02 out, 2024
A Inglaterra foi o primeiro país do mundo a consagrar as liberdades de pensamento, de expressão e de imprensa. John Milton defendeu-as com vigor na sua «Areopagitica», em 1644, meio século antes de a doutrinação liberal de John Locke forçar a revogação, em 1695, do «Licensing Act», que sujeitava todas as publicações ao controlo da censura prévia. Esse pioneirismo permitiu aos ingleses um rápido desenvolvimento da imprensa (o primeiro jornal diário do mundo foi o «Daily Currant», de 1703), em estreita ligação com uma sociedade criativa e crítica, que exigia dos poderes políticos transparência e publicidade. Em nenhum outro parlamento do mundo foram e são os debates tão vivos, participados e ricos como em Westminster, guardiã das mais nobres tradições da “liberty under the law” e do respeito pelo pensamento de cada um.
Saltemos para o presente. Nos finais de 2022, uma cidadã inglesa, Isabel Vaughan-Spruce, foi detida duas vezes pela polícia de Birmingham. Na prisão, foi vítima de intimidação física e a justiça fixou-lhe condições de fiança onerosas. Das duas vezes foi libertada, e os seus advogados decidiram processar a polícia das West Midlands, que teve, agora, de a indemnizar por coação e privação injustificada de liberdade. As detenções foram feitas ao abrigo da Lei da Ordem Pública, mas numa interpretação muito rigorista, acusando Isabel Spruce de ter cometido um “crime mental” ou “delito de pensamento”. E qual era, afinal, o “crime”? Estar, das duas vezes, a rezar em silêncio, na via pública, diante de uma Clínica de Abortos de Birmingham. A britânica estava sozinha, não tinha megafone, nem cartazes, não fez barulho, nem se dirigiu a ninguém que ali passava para entrar ou sair da clínica. Simplesmente, sendo convictamente cristã e pró-vida, milita no movimento ou campanha «40 Dias pela Vida», que ali, em Birmingham, decidira colocar alguém a rezar, em turnos de oito horas diárias durante 40 dias. Repita-se: não era um protesto coletivo e ruidoso; era uma única pessoa, de pé, imóvel, encostada a uma sebe, sem que a sua postura física traísse que estava a rezar interiormente. Aquando da primeira detenção, Isabel foi identificada e obrigada a acompanhar os agentes policiais.

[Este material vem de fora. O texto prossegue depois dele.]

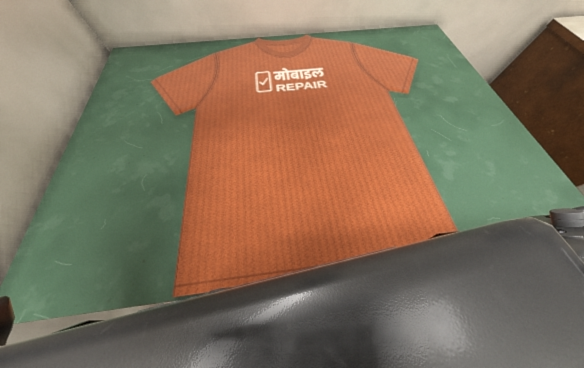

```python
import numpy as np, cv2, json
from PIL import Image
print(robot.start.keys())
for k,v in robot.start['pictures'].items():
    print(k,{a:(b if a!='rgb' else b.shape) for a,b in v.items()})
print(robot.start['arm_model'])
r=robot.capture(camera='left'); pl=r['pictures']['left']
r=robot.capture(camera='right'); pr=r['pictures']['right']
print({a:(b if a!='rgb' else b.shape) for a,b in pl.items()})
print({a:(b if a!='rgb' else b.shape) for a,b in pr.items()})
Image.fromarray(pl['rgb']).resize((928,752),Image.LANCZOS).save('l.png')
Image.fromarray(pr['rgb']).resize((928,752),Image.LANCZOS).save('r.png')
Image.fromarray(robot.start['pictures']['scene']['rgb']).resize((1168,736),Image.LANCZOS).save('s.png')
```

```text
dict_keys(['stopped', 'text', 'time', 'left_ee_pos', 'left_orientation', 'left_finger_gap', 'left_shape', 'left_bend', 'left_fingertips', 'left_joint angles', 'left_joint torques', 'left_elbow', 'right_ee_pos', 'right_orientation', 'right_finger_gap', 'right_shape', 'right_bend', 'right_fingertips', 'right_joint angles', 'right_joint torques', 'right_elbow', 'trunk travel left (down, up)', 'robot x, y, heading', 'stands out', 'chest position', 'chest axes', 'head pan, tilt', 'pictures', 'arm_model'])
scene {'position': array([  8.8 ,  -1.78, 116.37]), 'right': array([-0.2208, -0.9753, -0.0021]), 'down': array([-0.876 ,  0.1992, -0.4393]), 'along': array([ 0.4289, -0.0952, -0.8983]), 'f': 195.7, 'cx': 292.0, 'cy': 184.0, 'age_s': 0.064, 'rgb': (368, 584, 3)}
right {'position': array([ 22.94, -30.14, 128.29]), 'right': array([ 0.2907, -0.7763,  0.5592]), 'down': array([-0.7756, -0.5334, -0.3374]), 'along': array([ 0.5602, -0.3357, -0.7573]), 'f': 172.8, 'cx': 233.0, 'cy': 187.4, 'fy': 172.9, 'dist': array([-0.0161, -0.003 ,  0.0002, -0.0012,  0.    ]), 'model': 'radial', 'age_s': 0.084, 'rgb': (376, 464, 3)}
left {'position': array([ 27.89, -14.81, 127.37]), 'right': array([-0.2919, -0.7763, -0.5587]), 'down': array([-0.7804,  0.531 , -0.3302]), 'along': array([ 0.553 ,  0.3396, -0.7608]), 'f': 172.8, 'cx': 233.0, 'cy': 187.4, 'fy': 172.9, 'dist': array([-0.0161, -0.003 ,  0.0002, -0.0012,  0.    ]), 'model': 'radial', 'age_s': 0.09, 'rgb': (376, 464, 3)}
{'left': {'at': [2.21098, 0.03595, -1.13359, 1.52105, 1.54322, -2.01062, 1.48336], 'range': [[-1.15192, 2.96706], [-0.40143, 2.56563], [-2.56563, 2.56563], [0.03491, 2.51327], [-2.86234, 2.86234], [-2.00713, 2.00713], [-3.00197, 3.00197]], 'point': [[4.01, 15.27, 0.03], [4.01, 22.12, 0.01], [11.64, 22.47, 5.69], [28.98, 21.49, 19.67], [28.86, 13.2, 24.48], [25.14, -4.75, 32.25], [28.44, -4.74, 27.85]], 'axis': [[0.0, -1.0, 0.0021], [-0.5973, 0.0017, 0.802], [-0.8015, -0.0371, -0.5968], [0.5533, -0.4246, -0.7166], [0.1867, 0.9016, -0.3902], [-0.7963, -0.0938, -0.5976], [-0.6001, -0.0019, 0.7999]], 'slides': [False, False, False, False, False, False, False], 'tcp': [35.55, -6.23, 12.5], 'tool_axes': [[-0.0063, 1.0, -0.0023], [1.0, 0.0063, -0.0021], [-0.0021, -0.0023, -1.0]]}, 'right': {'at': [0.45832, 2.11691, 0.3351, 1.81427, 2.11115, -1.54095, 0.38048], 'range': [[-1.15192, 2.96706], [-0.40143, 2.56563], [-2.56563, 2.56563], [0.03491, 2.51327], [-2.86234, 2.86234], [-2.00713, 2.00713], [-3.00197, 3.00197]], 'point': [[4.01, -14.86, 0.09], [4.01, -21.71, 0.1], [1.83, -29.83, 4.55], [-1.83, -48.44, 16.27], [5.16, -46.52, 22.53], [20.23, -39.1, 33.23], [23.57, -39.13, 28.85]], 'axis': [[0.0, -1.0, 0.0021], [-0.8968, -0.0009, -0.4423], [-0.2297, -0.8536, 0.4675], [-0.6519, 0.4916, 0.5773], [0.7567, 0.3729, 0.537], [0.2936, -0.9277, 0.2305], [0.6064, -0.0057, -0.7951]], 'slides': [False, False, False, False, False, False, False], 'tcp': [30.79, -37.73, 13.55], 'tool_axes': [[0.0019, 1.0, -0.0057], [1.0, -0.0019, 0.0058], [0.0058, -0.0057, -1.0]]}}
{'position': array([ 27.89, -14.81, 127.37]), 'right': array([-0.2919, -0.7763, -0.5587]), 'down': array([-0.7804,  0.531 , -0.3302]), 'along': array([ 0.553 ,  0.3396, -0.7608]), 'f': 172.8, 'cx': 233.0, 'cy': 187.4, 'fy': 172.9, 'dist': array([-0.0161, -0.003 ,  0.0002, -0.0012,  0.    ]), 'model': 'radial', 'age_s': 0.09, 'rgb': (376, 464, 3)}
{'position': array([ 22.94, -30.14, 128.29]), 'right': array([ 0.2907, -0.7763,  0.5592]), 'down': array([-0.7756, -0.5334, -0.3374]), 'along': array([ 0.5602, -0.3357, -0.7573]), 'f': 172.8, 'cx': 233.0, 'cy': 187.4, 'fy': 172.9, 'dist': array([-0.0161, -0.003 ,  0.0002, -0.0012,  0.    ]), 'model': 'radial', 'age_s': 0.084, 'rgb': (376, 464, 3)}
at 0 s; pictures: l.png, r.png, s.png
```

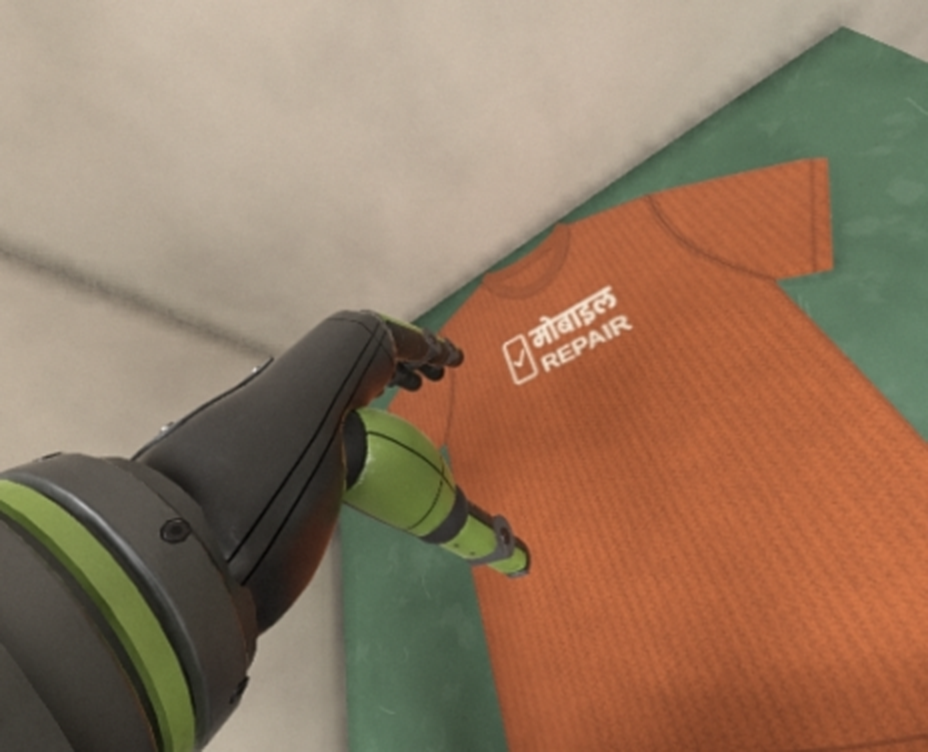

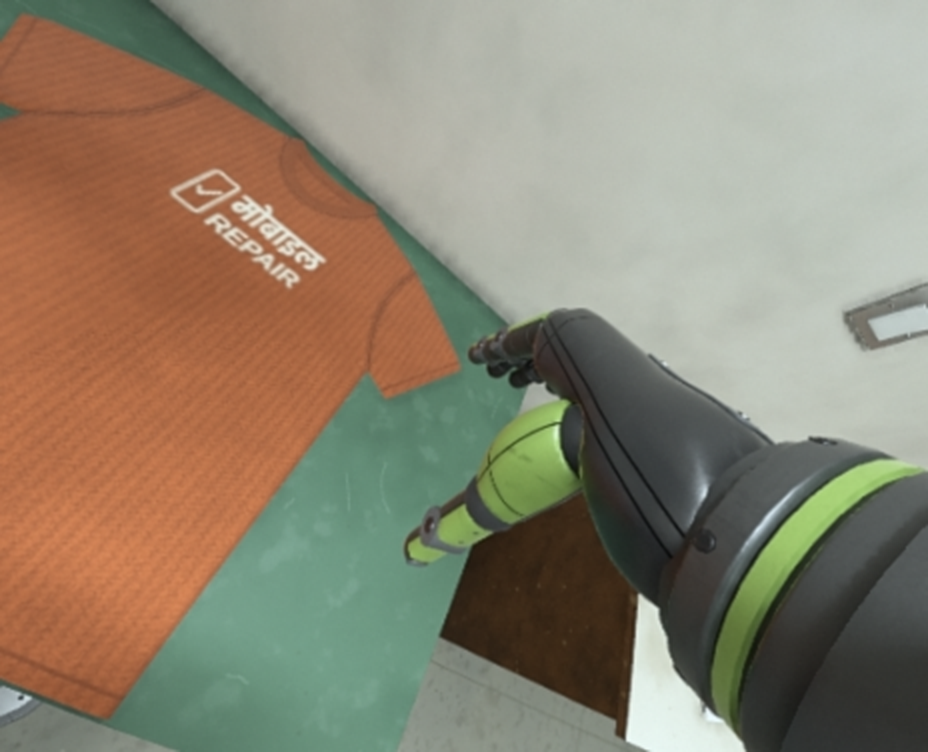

Da segunda vez, os polícias voltaram a prendê-la, declarando então que o faziam porque ela estava a rezar, “o que constitui um delito”, nas sábias e muito tolerantes palavras do jovem agente encarregado de assegurar a lei e a ordem assim desrespeitadas….
A Inglaterra é também o país onde George Orwell deu à estampa a famosa distopia literária «1984». Nessa fábula de denúncia do totalitarismo comunista, o Grande Irmão vigiava os atos dos seus concidadãos zombies, policiando o pensamento e comprimindo-o com a novilíngua que Winston Smith se encarregava, roboticamente, de praticar. E a subversão libertária por este tentada acabou mal para ele e para tantos e tantos outros nas vidas reais de cinzentos mundos ditatoriais.
Isabel Vaughan-Spruce foi presa porque estava a rezar - o que, para lá de um gesto de fé, é um ato de liberdade de pensamento e de espírito. Não deve e não pode ser policiado num Estado de direito liberal. A Clínica de Abortos de Birmingham ou os zelotes da autoridade não gostam do ato da britânica; mas é, ou deveria ser, absolutamente sagrado o seu direito a fazê-lo - para mais em silêncio individual. A história está cheia de exemplos de regimes ditatoriais que reprimiram a liberdade de expressão; e tem também exemplos de totalitarismos que comprimiram a liberdade de expressão e também a de pensamento. Numa altura em que o movimento «40 Dias pela Vida» anuncia novos turnos de oração, a partir do início deste mês de outubro, vale a pena lembrar esta história, de perseguição a uma cristã no país da liberdade.